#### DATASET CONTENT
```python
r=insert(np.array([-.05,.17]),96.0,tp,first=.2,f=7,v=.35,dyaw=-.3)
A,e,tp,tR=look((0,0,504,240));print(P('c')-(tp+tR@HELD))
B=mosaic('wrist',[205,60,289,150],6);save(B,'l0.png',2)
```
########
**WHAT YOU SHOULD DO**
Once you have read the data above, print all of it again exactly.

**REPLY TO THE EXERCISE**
```python
r=insert(np.array([-.05,.17]),96.0,tp,first=.2,f=7,v=.35,dyaw=-.3)
A,e,tp,tR=look((0,0,504,240));print(P('c')-(tp+tR@HELD))
B=mosaic('wrist',[205,60,289,150],6);save(B,'l0.png',2)
```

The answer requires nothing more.